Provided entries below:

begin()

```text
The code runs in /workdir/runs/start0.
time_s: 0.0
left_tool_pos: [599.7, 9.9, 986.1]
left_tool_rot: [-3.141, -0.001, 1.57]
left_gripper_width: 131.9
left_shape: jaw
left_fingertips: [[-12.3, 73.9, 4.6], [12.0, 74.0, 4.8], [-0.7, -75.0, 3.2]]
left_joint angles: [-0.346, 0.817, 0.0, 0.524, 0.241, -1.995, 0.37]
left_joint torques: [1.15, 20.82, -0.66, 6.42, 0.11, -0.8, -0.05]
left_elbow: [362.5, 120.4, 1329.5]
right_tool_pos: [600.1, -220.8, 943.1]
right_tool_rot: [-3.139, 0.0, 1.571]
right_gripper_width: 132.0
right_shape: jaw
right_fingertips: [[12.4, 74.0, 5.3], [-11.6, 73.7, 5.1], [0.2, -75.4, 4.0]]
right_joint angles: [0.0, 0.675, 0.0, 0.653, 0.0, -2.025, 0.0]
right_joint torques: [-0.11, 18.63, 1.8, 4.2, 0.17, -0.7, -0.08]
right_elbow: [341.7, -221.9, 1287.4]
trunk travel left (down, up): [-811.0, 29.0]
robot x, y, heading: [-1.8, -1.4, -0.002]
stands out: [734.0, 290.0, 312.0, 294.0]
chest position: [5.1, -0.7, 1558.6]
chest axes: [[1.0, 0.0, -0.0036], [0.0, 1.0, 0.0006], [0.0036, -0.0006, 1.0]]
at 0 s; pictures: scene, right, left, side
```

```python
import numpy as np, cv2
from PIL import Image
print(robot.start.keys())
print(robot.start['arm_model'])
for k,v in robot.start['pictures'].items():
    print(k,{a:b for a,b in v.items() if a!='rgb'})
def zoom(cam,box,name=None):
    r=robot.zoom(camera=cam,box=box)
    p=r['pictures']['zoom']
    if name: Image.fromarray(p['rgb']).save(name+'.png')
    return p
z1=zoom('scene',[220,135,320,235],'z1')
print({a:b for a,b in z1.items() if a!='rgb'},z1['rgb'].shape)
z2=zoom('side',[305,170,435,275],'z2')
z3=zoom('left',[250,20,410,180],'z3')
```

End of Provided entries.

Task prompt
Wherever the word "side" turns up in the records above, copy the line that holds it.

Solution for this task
at 0 s; pictures: scene, right, left, side
z2=zoom('side',[305,170,435,275],'z2')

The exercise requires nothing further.